Die rund 20 Gäste sind an diesem Montagabend nicht nur der Bilder wegen gekommen, sondern wollen das Gespräch mit der Brugger Stadtführerin Johanna Zumstein-Belart, der Badener Museumsleiterin Carol Nater Cartier und dem Aarauer Historiker Dominik Sauerländer mitverfolgen.

Der Gang ins Tourismusbüro

Kurator Dominik Sieber fühlt in breitem Baseldeutsch seinen Gästen punkto Museumsperspektiven den Puls. Er gibt auch gleich zu, von den Erfahrungen der Diskussionsteilnehmer profitieren zu wollen. Sieber will zuerst wissen, was sie in einer neuen Stadt machen: «Ich gehe oftmals ins Tourismusbüro, um nach den Museen zu fragen», sagt Johanna Zumstein. Als Stadtführerin hingegen zeige sie vielen Auswärtigen die Stadt. Speziell seien die Rundgänge mit den Rekruten, denn diese erhalten einen eigenen Kulturtag und besuchten unter anderem das Paul-Scherrer-Institut (PSI), die Wasserleitung Vindonissa und das Schloss Habsburg. «Die Brugger denken, dass die Rekruten später einmal mit ihren Kindern wiederkommen», meint Johanna Zumstein.

Ganz anders macht es Carol Nater Cartier: «Ich lasse mich in einer neuen Stadt einfach treiben und lese nachher darüber.» An ihrem Arbeitsort im Historischen Museum Baden können sich die Gäste während 30 Minuten mittels neun Filmen einen Überblick verschaffen.
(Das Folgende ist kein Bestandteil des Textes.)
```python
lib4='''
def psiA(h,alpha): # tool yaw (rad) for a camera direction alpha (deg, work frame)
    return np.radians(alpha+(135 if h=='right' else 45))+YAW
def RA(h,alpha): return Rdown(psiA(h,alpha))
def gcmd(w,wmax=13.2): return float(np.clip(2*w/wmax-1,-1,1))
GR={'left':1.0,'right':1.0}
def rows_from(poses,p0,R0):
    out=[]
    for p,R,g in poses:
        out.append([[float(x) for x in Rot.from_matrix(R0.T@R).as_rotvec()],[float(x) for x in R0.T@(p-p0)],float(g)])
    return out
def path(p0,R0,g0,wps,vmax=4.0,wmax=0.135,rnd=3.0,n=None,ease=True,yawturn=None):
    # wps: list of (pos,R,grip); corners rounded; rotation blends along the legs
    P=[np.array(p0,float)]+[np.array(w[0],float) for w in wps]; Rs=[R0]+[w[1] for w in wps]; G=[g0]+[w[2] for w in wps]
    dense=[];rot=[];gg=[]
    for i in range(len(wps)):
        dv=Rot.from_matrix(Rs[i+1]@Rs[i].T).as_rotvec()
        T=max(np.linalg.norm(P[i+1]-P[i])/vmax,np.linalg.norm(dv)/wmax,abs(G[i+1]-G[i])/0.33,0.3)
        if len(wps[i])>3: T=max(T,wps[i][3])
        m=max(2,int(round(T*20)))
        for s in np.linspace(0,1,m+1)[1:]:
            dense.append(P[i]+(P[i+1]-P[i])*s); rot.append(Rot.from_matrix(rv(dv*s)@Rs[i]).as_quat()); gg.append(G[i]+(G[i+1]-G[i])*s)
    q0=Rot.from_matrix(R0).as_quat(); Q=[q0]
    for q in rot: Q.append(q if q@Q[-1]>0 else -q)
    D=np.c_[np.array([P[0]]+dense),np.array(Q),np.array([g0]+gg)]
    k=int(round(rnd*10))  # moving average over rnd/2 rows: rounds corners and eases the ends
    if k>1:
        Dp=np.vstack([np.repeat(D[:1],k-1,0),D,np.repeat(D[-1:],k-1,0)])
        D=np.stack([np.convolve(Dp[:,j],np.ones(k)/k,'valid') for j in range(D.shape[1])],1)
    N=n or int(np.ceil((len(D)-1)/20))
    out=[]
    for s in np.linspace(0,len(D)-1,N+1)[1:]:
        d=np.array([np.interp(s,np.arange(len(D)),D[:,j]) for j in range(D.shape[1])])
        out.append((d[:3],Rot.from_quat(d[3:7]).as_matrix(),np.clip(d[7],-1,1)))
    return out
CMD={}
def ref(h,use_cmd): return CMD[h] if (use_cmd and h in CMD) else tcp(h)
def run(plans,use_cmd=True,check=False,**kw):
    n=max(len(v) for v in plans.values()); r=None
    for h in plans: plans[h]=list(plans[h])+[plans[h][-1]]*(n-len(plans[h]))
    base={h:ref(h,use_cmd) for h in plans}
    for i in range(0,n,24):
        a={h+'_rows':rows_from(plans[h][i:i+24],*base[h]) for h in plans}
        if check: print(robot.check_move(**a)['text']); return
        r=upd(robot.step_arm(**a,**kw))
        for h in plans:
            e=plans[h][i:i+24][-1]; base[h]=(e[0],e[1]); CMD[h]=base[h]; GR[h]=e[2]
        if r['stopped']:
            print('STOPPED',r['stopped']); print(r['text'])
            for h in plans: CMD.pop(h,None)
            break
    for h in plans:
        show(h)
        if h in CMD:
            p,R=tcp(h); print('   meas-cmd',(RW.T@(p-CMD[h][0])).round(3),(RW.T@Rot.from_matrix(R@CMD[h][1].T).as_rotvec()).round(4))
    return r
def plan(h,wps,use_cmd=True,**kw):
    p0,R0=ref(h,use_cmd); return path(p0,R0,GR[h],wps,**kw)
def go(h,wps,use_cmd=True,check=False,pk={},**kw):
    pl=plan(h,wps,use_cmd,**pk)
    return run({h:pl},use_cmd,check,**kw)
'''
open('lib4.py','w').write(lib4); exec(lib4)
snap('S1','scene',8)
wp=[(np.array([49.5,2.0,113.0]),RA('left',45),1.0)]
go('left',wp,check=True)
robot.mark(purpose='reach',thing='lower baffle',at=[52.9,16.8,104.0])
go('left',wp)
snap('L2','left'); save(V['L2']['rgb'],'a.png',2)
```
Kurator Sieber erklärt, dass es nirgends so viele Museen gebe wie in der Schweiz. «Könnte dieser Museumsboom jemals aufhören?», will er von Dominik Sauerländer wissen. Dieser antwortet mit dem Vergleich der zwei Hüte, das jedes Museum aufhabe: Der erste Hut sei der Auftrag des Bewahrens und Sammelns von Objekten. Und diese müssen auch zugänglich gemacht werden. Den zweiten Hut vergleicht er mit dem Museum als Ort, wohin viele Leute kämen. Die vielen Eintritte seien so eine messbare Grösse. «Die Ortmuseen entstehen ja aus dem Bedürfnis heraus, alte Sachen nicht verschwinden zu lassen. Doch es gibt immer mehr davon, man hat dafür aber keinen Platz, es braucht ein Depot.»

Ein virtuelles Museum

Ein sogenanntes «E-Museum», um die Bestände virtuell anzuschauen, sei besonders für Schulen und Interessierte toll, meint Dominik Sauerländer. Regelrechte Fanatiker sammelten alles über Hellebarden, Rüstungen oder Schwerter. «Wir haben nachgefragt, ob sie zu einzelnen Objekten mehr wissen, und sie wussten mehr», sagt Carol Nater Cartier lachend.

Aus dem Publikum kommt der Hinweis, das Einfache, Einzigartige wirken zu lassen. Denn das Museum lebe vom Moment. Und wenn Geschichte vermittelt werden kann, indem man das Ganze mit dem Jetzt verknüpfe, sei dies sehr spannend.